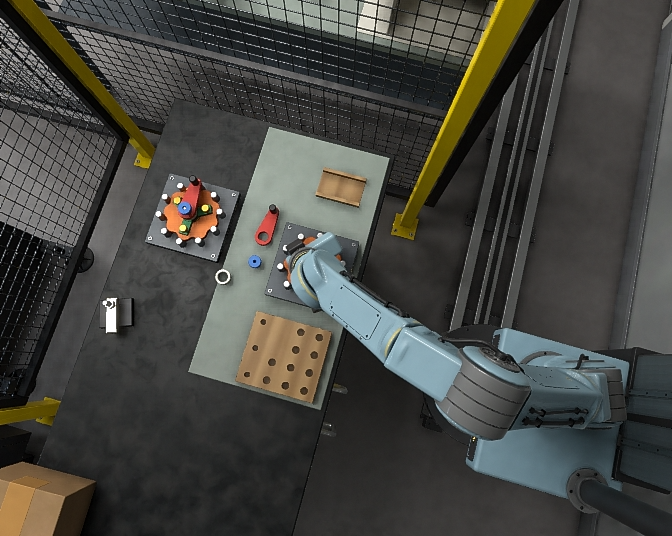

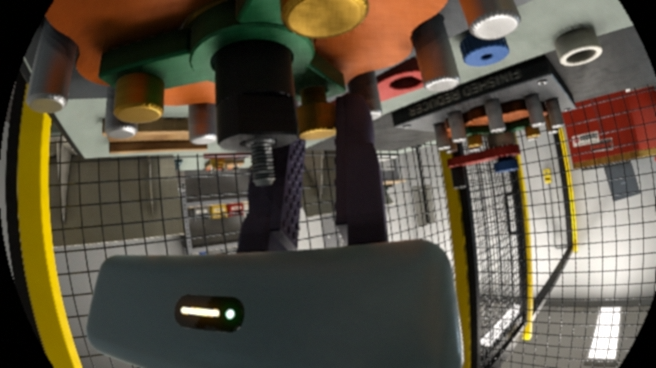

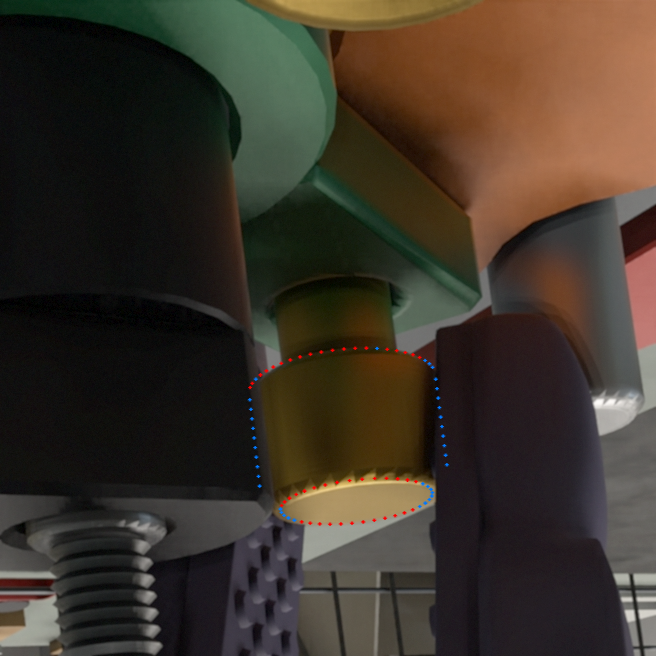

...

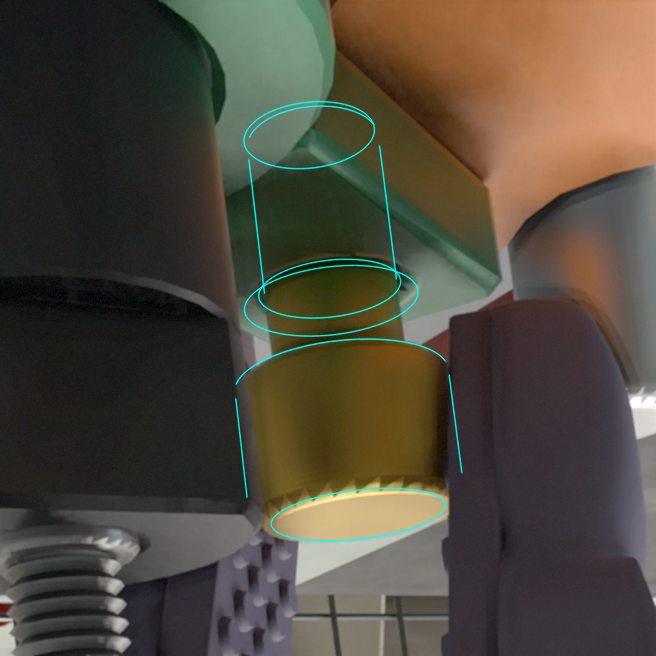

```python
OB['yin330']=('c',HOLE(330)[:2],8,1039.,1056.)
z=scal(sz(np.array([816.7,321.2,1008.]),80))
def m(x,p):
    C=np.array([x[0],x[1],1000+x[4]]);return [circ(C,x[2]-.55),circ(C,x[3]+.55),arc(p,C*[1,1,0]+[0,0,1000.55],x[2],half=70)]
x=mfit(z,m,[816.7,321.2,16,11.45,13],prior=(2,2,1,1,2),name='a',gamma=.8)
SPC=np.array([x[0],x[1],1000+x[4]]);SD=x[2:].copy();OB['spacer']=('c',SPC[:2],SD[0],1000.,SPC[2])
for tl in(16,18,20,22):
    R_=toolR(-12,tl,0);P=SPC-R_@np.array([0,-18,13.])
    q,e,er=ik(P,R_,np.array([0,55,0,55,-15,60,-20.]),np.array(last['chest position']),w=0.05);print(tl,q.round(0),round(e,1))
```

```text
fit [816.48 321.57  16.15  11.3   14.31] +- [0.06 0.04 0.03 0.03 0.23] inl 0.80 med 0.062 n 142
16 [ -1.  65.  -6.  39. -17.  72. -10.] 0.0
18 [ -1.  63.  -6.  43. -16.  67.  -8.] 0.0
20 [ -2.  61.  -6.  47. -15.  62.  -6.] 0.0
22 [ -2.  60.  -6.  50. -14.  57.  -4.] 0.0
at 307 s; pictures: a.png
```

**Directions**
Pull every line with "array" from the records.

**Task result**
z=scal(sz(np.array([816.7,321.2,1008.]),80))
    C=np.array([x[0],x[1],1000+x[4]]);return [circ(C,x[2]-.55),circ(C,x[3]+.55),arc(p,C*[1,1,0]+[0,0,1000.55],x[2],half=70)]
SPC=np.array([x[0],x[1],1000+x[4]]);SD=x[2:].copy();OB['spacer']=('c',SPC[:2],SD[0],1000.,SPC[2])
    R_=toolR(-12,tl,0);P=SPC-R_@np.array([0,-18,13.])
    q,e,er=ik(P,R_,np.array([0,55,0,55,-15,60,-20.]),np.array(last['chest position']),w=0.05);print(tl,q.round(0),round(e,1))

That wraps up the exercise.